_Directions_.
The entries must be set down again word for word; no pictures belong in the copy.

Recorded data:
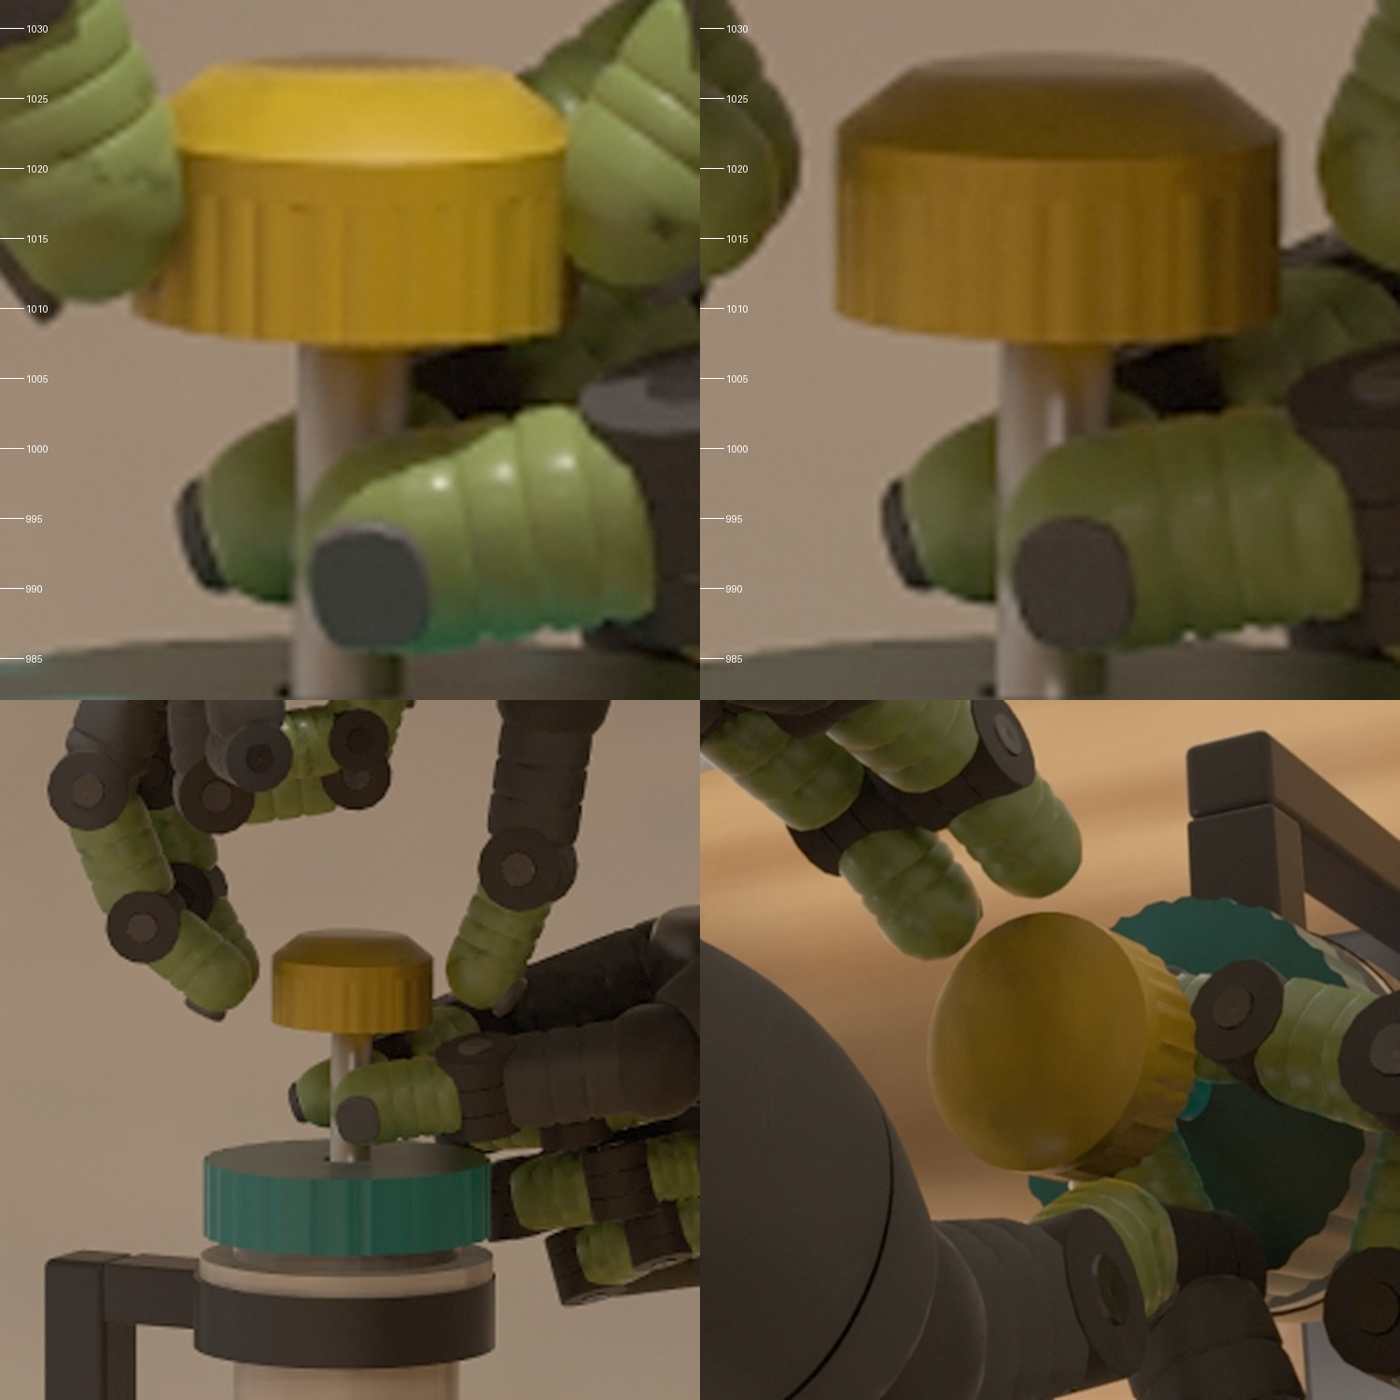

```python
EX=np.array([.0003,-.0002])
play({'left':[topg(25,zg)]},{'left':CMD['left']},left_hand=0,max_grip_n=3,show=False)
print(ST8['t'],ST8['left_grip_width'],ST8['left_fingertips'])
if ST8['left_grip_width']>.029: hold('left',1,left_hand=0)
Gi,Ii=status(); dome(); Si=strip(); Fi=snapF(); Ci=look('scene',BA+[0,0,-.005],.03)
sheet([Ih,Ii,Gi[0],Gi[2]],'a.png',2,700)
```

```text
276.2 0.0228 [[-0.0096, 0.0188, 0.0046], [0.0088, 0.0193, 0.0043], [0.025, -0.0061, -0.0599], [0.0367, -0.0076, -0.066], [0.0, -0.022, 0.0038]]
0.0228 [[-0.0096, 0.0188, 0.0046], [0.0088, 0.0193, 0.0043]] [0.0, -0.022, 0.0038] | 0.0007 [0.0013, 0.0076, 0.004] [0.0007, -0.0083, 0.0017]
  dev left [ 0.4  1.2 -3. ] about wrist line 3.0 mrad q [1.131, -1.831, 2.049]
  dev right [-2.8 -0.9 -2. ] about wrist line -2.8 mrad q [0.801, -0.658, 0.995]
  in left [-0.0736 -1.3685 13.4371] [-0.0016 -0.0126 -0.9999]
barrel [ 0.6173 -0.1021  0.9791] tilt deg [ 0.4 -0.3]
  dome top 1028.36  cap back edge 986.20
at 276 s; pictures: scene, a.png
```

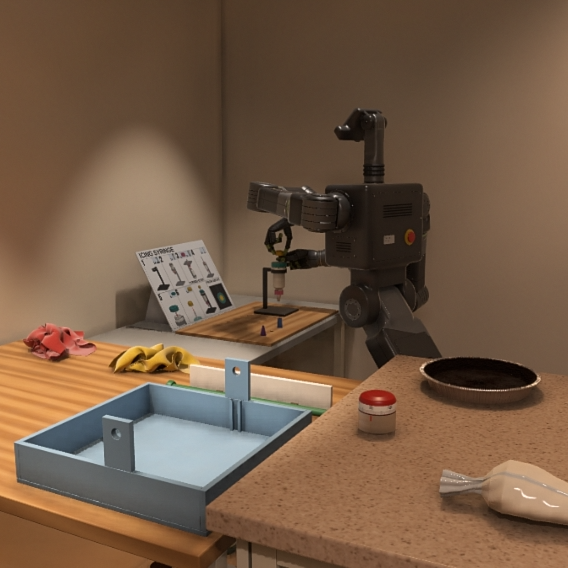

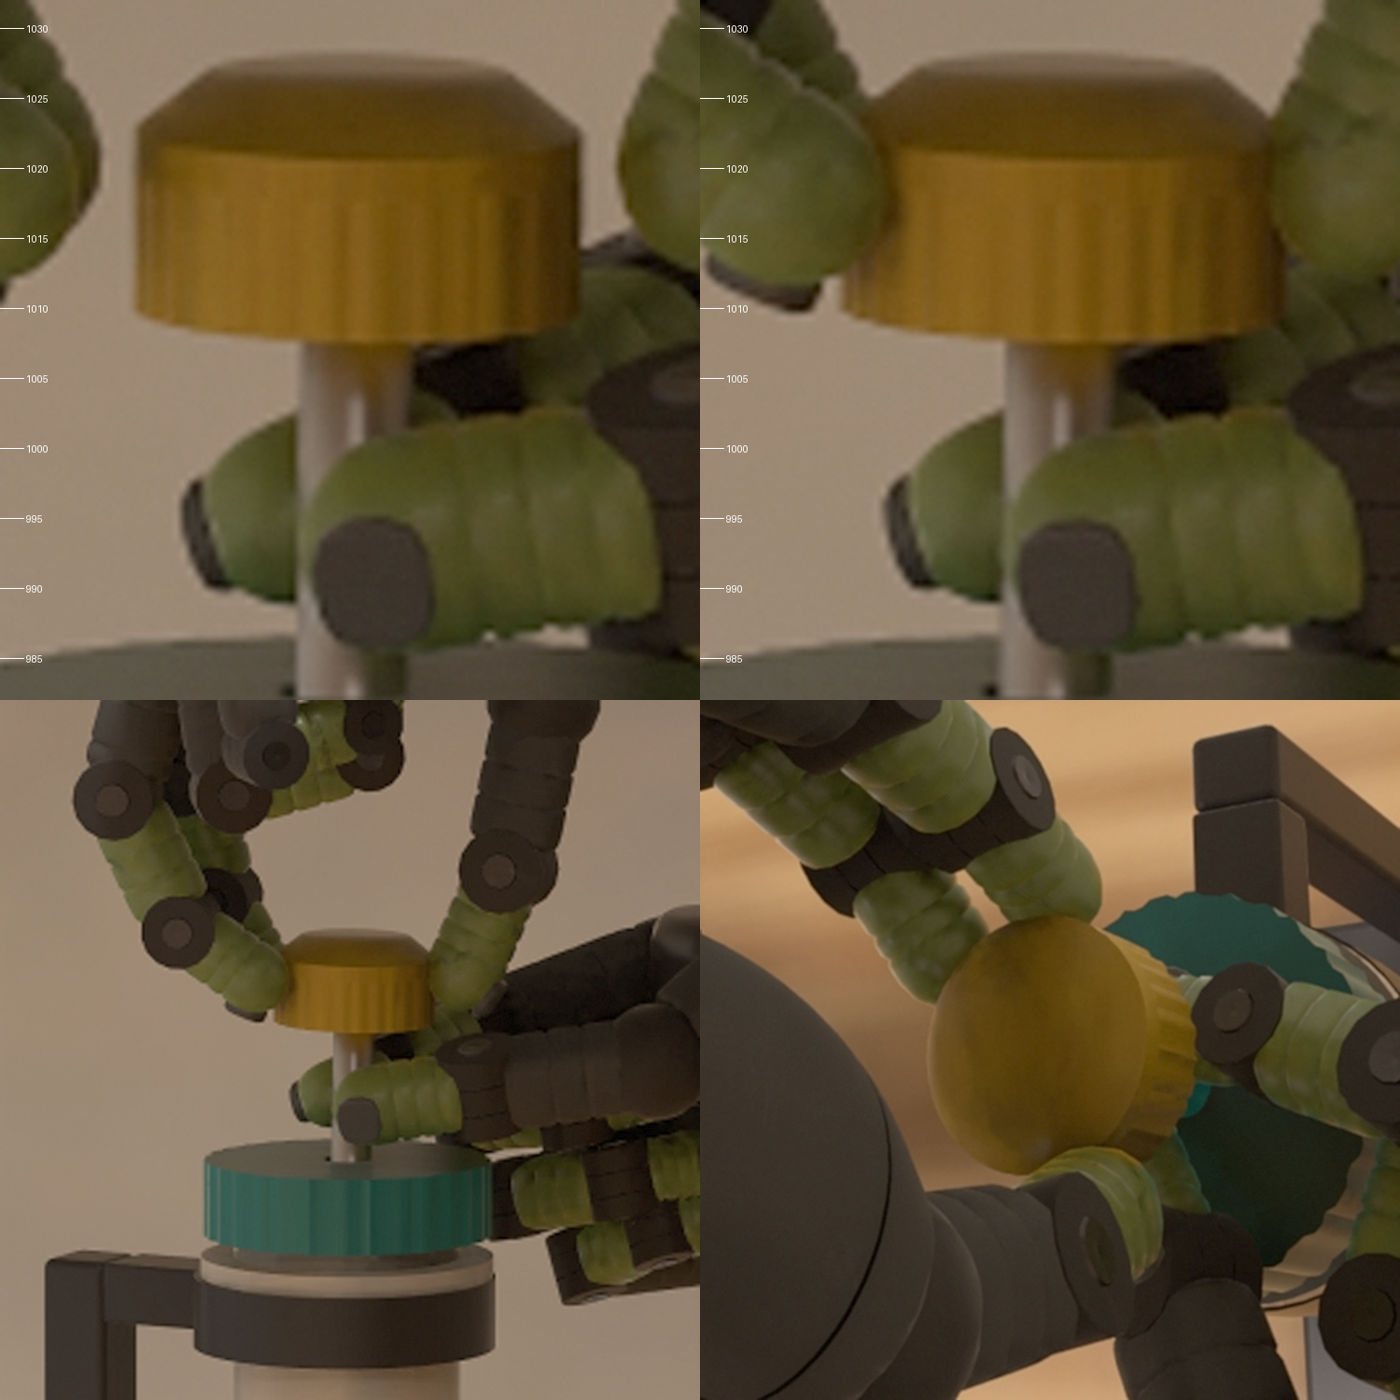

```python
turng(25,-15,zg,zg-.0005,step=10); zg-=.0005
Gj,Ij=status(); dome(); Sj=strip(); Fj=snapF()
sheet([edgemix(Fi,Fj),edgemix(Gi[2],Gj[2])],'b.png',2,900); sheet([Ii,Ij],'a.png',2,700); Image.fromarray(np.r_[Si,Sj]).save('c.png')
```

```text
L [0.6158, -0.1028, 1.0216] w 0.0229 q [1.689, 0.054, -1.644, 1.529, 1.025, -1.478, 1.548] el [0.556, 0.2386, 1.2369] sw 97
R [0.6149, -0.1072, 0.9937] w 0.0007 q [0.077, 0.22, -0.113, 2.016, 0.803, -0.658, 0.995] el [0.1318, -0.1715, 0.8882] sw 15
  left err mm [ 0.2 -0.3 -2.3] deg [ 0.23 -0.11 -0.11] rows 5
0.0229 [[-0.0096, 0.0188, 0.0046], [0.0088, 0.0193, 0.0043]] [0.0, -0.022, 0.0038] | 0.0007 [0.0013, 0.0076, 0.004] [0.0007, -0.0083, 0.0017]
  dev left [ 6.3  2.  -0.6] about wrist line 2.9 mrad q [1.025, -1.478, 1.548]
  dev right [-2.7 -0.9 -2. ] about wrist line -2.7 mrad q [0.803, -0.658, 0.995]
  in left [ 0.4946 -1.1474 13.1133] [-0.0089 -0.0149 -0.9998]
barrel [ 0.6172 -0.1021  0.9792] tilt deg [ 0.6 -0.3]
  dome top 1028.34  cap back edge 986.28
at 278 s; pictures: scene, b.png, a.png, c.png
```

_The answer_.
```python
EX=np.array([.0003,-.0002])
play({'left':[topg(25,zg)]},{'left':CMD['left']},left_hand=0,max_grip_n=3,show=False)
print(ST8['t'],ST8['left_grip_width'],ST8['left_fingertips'])
if ST8['left_grip_width']>.029: hold('left',1,left_hand=0)
Gi,Ii=status(); dome(); Si=strip(); Fi=snapF(); Ci=look('scene',BA+[0,0,-.005],.03)
sheet([Ih,Ii,Gi[0],Gi[2]],'a.png',2,700)
```

```text
276.2 0.0228 [[-0.0096, 0.0188, 0.0046], [0.0088, 0.0193, 0.0043], [0.025, -0.0061, -0.0599], [0.0367, -0.0076, -0.066], [0.0, -0.022, 0.0038]]
0.0228 [[-0.0096, 0.0188, 0.0046], [0.0088, 0.0193, 0.0043]] [0.0, -0.022, 0.0038] | 0.0007 [0.0013, 0.0076, 0.004] [0.0007, -0.0083, 0.0017]
  dev left [ 0.4  1.2 -3. ] about wrist line 3.0 mrad q [1.131, -1.831, 2.049]
  dev right [-2.8 -0.9 -2. ] about wrist line -2.8 mrad q [0.801, -0.658, 0.995]
  in left [-0.0736 -1.3685 13.4371] [-0.0016 -0.0126 -0.9999]
barrel [ 0.6173 -0.1021  0.9791] tilt deg [ 0.4 -0.3]
  dome top 1028.36  cap back edge 986.20
at 276 s; pictures: scene, a.png
```



```python
turng(25,-15,zg,zg-.0005,step=10); zg-=.0005
Gj,Ij=status(); dome(); Sj=strip(); Fj=snapF()
sheet([edgemix(Fi,Fj),edgemix(Gi[2],Gj[2])],'b.png',2,900); sheet([Ii,Ij],'a.png',2,700); Image.fromarray(np.r_[Si,Sj]).save('c.png')
```

```text
L [0.6158, -0.1028, 1.0216] w 0.0229 q [1.689, 0.054, -1.644, 1.529, 1.025, -1.478, 1.548] el [0.556, 0.2386, 1.2369] sw 97
R [0.6149, -0.1072, 0.9937] w 0.0007 q [0.077, 0.22, -0.113, 2.016, 0.803, -0.658, 0.995] el [0.1318, -0.1715, 0.8882] sw 15
  left err mm [ 0.2 -0.3 -2.3] deg [ 0.23 -0.11 -0.11] rows 5
0.0229 [[-0.0096, 0.0188, 0.0046], [0.0088, 0.0193, 0.0043]] [0.0, -0.022, 0.0038] | 0.0007 [0.0013, 0.0076, 0.004] [0.0007, -0.0083, 0.0017]
  dev left [ 6.3  2.  -0.6] about wrist line 2.9 mrad q [1.025, -1.478, 1.548]
  dev right [-2.7 -0.9 -2. ] about wrist line -2.7 mrad q [0.803, -0.658, 0.995]
  in left [ 0.4946 -1.1474 13.1133] [-0.0089 -0.0149 -0.9998]
barrel [ 0.6172 -0.1021  0.9792] tilt deg [ 0.6 -0.3]
  dome top 1028.34  cap back edge 986.28
at 278 s; pictures: scene, b.png, a.png, c.png
```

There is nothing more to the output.